Los conservadores se quejan constantemente del nivel de gasto federal, alegando que gastamos más de lo que podemos permitirnos en programas sociales. La Ley de la Gran y Hermosa Ley de Trump impone fuertes recortes en la asistencia nutricional y sanitaria, supuestamente porque el costo de los cupones de alimentos y Medicaid es excesivo. Esto, a pesar de que numerosos estudios han demostrado que los costos a largo plazo de no proporcionar cupones de alimentos y Medicaid son mucho mayores que los de proporcionarlos.

Y si comparamos el costo de esta guerra con lo que gastamos para ayudar a los estadounidenses necesitados, queda claro que esta guerra es extremadamente cara en comparación con otras maneras en que podríamos haber gastado los fondos. Dicho de otro modo: el SNAP (Programa de Asistencia Alimentaria Nutricional Suplementaria, anteriormente conocido como cupones de alimentos) gasta un promedio de unos 2400 dólares al año por beneficiario . El CHIP (Programa de Seguro Médico para Niños), administrado por Medicaid, proporciona atención médica integral por unos 3000 dólares por niño .

Así que tan solo reemplazar esos tres aviones derribados sobre Kuwait —cada uno, recuerden, con un costo de 97 millones de dólares— costará aproximadamente lo mismo que proporcionar ayuda alimentaria crucial a 125.000 estadounidenses o brindar atención médica a 100.000 niños estadounidenses. Y la guerra podría muy bien terminar costando cien veces más que el precio de esos aviones.

Ahora bien, apoyo que el gobierno estadounidense gaste lo que sea necesario para mantener la seguridad nacional. Pero la administración Trump, que no ha aportado ninguna justificación coherente para la guerra, ni siquiera se molesta en fingir que tiene algo que ver con la seguridad nacional.

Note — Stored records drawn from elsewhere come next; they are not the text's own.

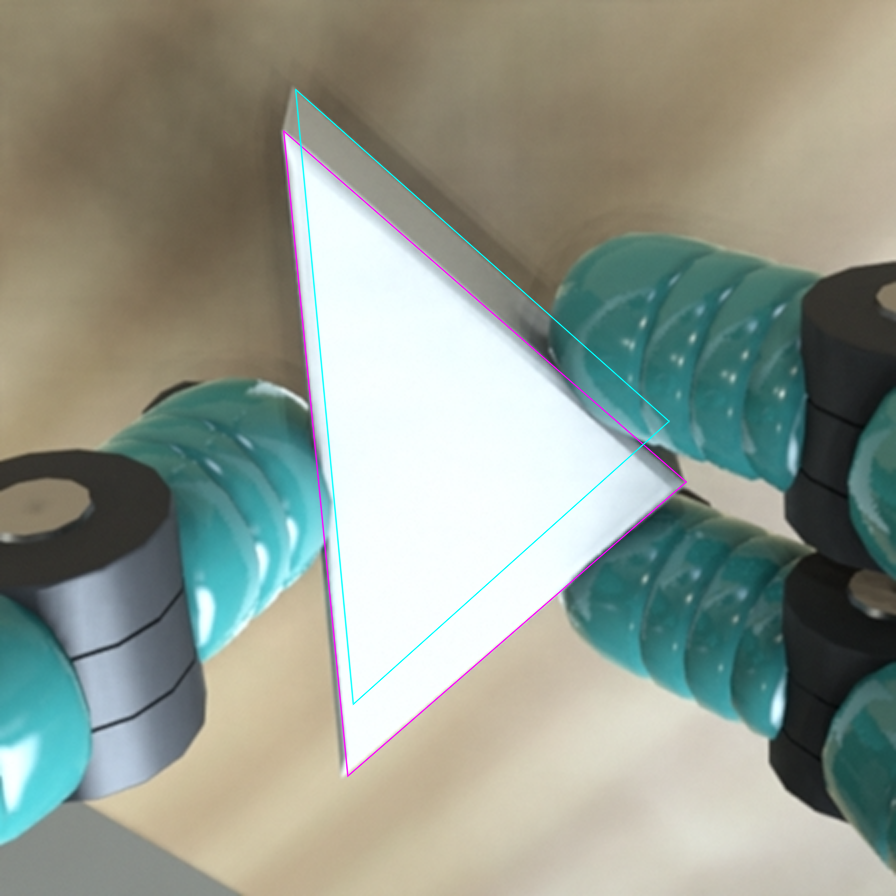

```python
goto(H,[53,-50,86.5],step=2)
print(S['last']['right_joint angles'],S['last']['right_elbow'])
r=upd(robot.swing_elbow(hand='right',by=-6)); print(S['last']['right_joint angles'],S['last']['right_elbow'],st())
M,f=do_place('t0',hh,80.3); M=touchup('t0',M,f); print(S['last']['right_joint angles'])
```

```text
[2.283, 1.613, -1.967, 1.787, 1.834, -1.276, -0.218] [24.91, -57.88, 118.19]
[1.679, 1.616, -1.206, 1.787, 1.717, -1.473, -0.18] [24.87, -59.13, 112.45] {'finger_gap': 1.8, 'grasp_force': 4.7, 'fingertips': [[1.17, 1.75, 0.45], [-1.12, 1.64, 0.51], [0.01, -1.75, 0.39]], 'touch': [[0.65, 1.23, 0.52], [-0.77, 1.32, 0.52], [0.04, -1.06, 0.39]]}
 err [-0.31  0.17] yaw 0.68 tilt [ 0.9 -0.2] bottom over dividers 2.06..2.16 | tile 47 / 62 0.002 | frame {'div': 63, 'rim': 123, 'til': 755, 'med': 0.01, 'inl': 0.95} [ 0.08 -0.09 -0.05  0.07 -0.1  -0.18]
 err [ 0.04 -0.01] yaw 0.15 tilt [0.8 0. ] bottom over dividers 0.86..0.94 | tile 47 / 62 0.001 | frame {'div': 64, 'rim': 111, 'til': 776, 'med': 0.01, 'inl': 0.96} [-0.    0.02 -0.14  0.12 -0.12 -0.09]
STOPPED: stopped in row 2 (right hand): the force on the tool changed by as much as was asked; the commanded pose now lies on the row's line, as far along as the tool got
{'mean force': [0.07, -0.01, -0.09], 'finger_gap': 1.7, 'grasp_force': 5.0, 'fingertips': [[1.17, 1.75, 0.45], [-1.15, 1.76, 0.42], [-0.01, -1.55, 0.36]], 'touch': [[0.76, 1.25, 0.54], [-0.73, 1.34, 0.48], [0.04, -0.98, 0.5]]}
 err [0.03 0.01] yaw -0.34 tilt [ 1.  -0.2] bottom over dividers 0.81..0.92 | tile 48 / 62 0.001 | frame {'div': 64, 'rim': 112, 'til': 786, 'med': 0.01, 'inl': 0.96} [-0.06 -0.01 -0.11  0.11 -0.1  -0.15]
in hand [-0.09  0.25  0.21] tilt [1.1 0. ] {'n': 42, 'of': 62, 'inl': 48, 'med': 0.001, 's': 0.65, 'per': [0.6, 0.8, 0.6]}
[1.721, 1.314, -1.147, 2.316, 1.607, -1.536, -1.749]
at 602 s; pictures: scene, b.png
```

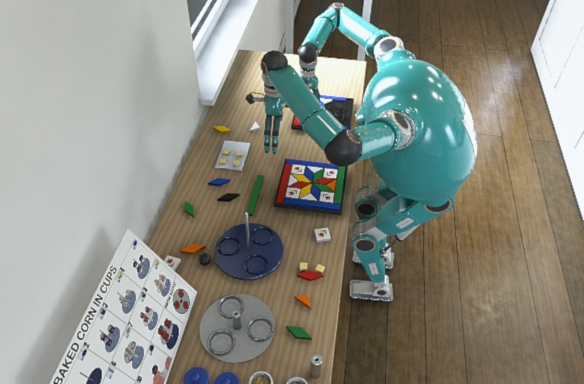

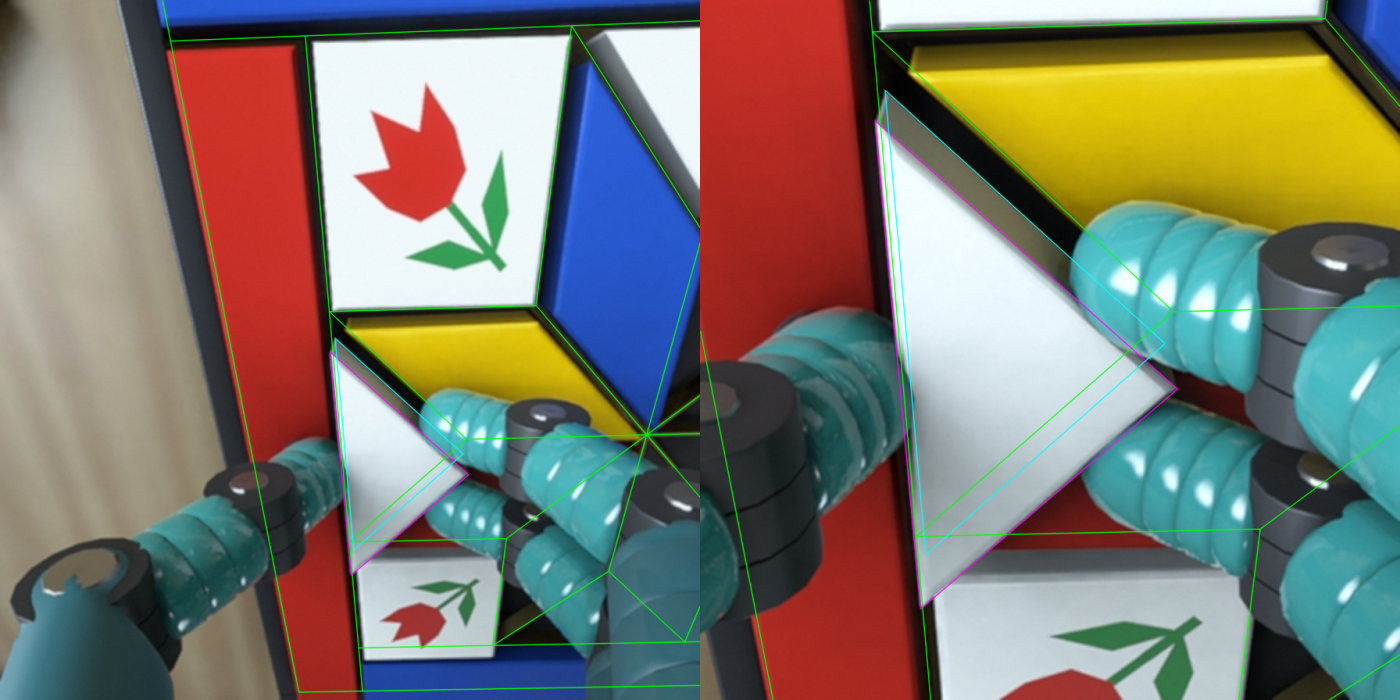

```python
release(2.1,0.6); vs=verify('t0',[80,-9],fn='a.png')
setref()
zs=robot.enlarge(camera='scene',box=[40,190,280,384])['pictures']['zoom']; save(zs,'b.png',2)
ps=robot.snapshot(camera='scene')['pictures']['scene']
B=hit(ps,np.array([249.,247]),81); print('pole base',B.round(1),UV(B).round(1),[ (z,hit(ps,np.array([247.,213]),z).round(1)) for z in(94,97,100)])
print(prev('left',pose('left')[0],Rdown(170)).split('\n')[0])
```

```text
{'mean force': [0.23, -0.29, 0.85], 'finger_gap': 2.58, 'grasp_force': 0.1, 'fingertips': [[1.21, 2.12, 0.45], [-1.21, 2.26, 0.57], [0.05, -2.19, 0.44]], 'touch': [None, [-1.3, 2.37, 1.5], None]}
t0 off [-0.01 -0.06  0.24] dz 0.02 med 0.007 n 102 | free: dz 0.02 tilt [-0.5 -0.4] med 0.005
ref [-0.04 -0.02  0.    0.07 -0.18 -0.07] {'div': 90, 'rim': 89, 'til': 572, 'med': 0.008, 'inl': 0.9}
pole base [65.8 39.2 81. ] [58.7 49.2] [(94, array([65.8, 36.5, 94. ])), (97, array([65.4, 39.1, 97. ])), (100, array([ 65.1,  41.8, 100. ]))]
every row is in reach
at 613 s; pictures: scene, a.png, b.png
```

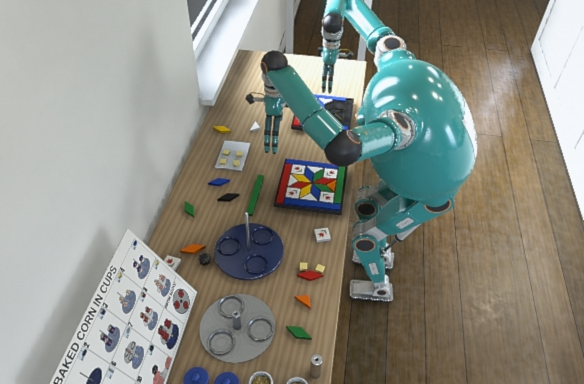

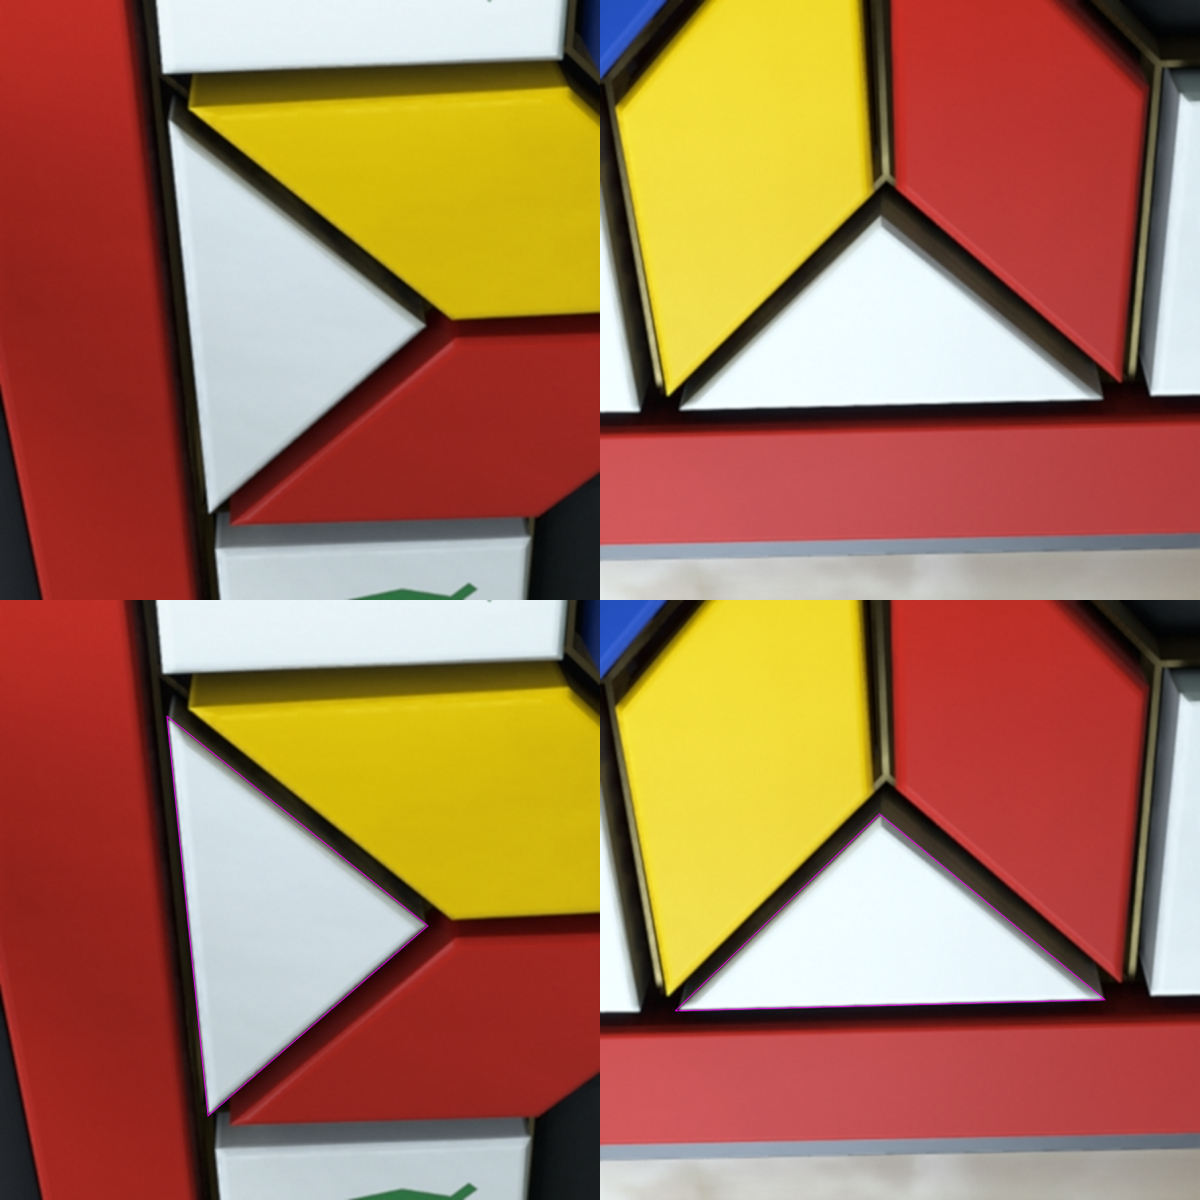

La opinión pública sobre esta guerra es extremadamente negativa . Como dice G. Elliott Morris , «todo presidente estadounidense moderno que inició una guerra contó con el apoyo del público desde el principio», hasta Trump. Y no hay indicios de un efecto de movilización.

¿Por qué los estadounidenses se muestran tan negativos ante esta guerra? Primero, creen que les ha sido impuesta: Trump no se ha molestado en darles una razón. Segundo, los estadounidenses —ya desilusionados por las falsas promesas sobre DOGE (recuerden esas) y los aranceles— intuyen, con razón, que no hay estrategia. Tercero, la opinión pública intuye, también con razón, que la gente común pagará el precio de esta guerra. Por supuesto, Trump no ha dicho ni un ápice sobre sacrificios compartidos, como, por ejemplo, gravar a los multimillonarios para financiar el gasto en misiles y bombas.

El estadounidense común cree que Trump está despilfarrando miles de millones de dólares sin tener ni idea de cómo se supone que funcionará, y que ellos acabarán pagando las consecuencias. Y tienen razón.